BY EVERYNIGHT CHARLEY CRESPO | For decades, perhaps as far back as the 1970s, as each Kiss tour was announced, the Kiss Army speculated on whether or not it would be the band’s final tour. After all, the group’s popularity had peaked in the mid-1970s and numerous marketing strategies, including solo albums, a film and unmasking, were created to generate a revival of interest. Kiss’s first official retirement tour was in 2000. The band then quickly unretired. Finally, the band promised to unpack its suitcases for the last time with the End of the Road tour, which started in January 2019 and ended at Madison Square Garden this Dec. 2. That is Kisstory’s touring legacy in a nutshell.
Kiss’s road finale ended with a week of high-profile activities in New York City, where the band was born. Mayor Eric Adams declared an official Kiss Day, the Empire State Building was emblazoned with a Kiss light show at night, Inked NYC offered complimentary KISS tattoos, the New York Rangers hosted a Kiss night, a Kiss pop-up store sold merchandise for four days, and a Web site offered fans the chance to see their names in the lettering of the Kiss logo.
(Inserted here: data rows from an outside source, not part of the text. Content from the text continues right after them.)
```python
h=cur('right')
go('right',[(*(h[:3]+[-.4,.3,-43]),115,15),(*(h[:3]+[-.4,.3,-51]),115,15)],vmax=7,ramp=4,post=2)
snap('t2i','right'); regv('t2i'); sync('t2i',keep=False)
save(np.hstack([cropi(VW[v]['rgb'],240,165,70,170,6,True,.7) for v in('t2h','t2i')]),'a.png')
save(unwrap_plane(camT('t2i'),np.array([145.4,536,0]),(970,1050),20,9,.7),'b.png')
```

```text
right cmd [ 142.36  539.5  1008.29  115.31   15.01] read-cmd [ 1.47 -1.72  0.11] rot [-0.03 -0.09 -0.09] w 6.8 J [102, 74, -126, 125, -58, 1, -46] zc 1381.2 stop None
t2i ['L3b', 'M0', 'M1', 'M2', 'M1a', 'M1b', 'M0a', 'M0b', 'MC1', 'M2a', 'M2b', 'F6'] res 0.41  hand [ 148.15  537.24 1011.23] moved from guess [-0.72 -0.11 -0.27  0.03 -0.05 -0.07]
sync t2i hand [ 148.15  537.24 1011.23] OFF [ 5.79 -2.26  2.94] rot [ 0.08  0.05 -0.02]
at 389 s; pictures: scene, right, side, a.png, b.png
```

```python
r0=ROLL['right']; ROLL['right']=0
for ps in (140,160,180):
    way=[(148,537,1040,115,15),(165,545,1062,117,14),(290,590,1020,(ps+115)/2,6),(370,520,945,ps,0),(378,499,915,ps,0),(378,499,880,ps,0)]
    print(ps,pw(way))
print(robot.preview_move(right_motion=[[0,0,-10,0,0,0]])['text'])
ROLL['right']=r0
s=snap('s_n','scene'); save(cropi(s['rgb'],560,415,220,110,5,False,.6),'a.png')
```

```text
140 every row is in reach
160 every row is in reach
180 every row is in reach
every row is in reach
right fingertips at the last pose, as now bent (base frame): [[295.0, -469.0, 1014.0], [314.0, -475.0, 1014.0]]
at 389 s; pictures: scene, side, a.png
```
All of this fanfare was in advance of Kiss’s final two concerts at Madison Square Garden, about 10 blocks north of where the band first rehearsed 50 years ago.
Marketing was more blatant than at your typical concert. Madison Square Garden sold Kiss merchandise all day long to accommodate band fans without concert tickets. Upon entering the arena’s lobby for the concert, fans lined up to take a photograph with a life-size poster of a Kiss member. There was a QR code at the top of the poster, where a phone camera could open yet another opportunity to buy Kiss merch. After a set by the support band, Amber Wild, featuring Paul Stanley’s son, Evan, video screens during the lengthy intermission repeatedly showed the QR code. The marketing continued even after the concerts. Want to see the show again from home? A pay-per-view costs $39.99.
The live performance was the main event, for sure. As the Kiss curtain disappeared, the band members descended onto the stage from midair risers and roared into “Detroit Rock City.” The band continued with familiar catalog, “Shout It Out Loud” and “Deuce.” Kiss repeated the 23-song set list that the band had been playing throughout the tour. For the most part, the songs were comprised of melodic hard rock anthems, with the exception of “Beth,” on which Eric Singer sang and played a grand piano. The band was not breaking new ground this night; instead, it was mining its 1970s peak period.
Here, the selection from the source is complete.